Senyum, canda dan tawa kembali mewarnai obrolan mereka saat ini.

 Hmmm….mungkin lebih baik seperti ini, lebih nyaman seperti ini, lebih indah seperti ini. dan kita tetap terikat dalam jalinan indah persahabatan. kalau boleh aku meminta, aku ingin Sahdam menganggapku lebih dari seorang sahabat. Seberapa letihpun hatiku, yang penting aku mulai bisa merasakan rasa itu kembali. Rasa terindah yang pernah kualami untuk kesekian kalinya.
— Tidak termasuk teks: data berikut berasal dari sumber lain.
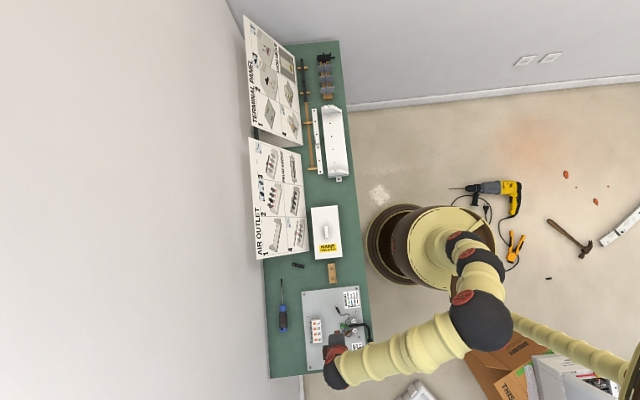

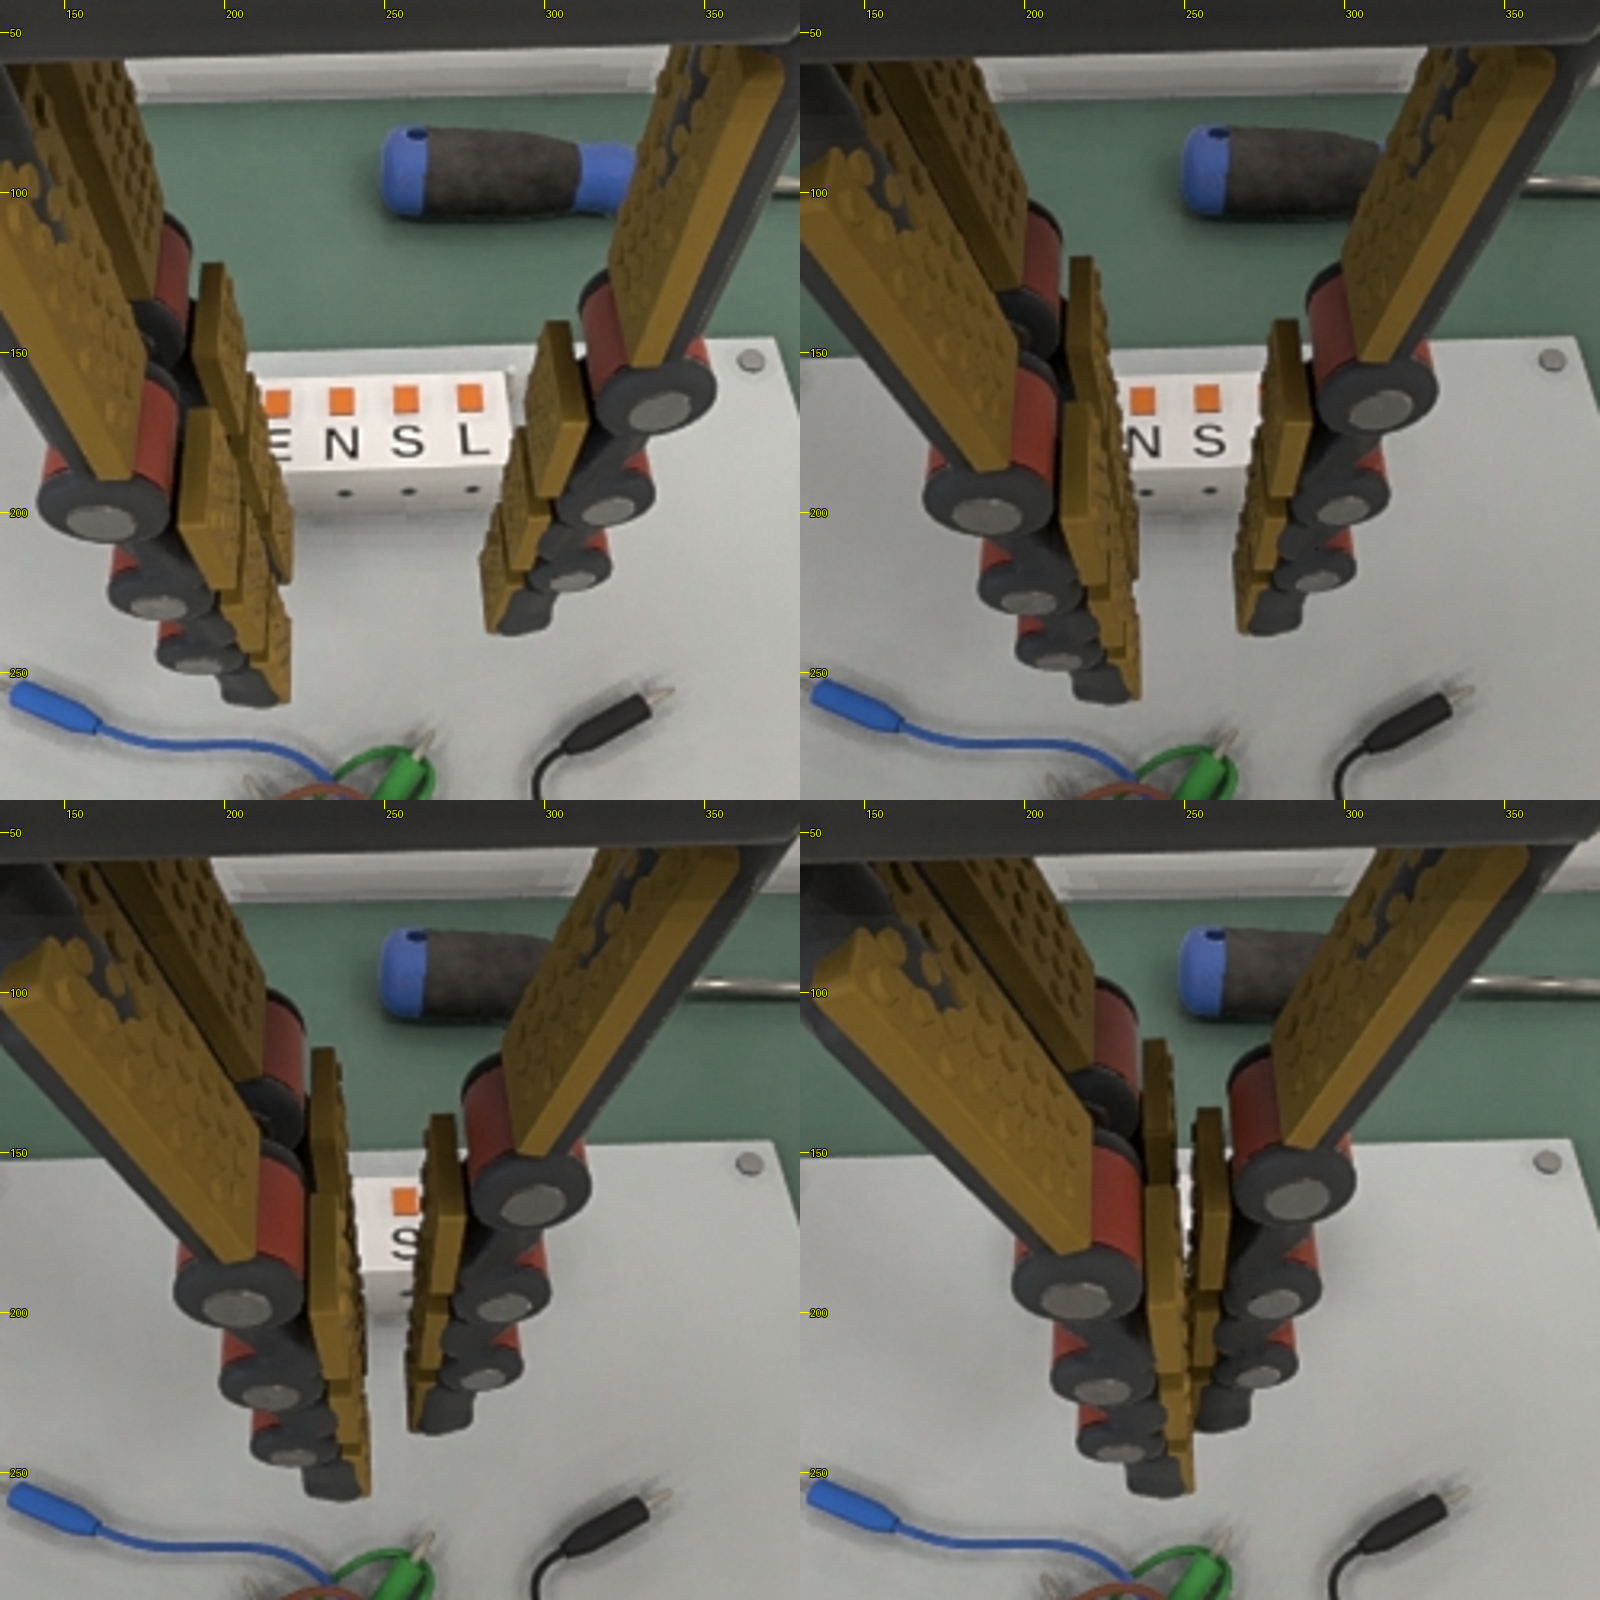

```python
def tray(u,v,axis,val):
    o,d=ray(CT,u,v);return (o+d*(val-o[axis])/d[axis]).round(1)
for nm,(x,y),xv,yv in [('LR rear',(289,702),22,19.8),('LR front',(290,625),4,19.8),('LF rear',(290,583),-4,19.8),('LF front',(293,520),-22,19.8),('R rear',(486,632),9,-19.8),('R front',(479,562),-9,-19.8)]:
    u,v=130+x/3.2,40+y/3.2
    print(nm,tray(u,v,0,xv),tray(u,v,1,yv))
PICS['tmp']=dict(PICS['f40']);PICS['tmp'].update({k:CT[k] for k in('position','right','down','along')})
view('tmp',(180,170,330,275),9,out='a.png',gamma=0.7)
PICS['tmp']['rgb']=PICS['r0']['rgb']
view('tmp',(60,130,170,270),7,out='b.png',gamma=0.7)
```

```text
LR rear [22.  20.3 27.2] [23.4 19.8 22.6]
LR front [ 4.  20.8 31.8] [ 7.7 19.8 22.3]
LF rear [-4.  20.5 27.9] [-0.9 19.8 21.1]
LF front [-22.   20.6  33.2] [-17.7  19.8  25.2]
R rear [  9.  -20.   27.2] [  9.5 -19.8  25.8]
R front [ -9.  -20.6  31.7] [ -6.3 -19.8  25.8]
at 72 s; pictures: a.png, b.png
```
Sahdam make my heart sing again, sing the love song everyday. Kau sangat dekat, kau sangat dekat denganku. I’m always feel calm down, funny, happy and nervous if I nearby with you…

Kita selalu bertemu setiap hari. Karena kau adalah teman sekelasku…bahkan sahabatku who always see my eye until the bottom of my heart. Still singing, still singing oh my heart. Tetaplah menyanyikan namanya setiap hari.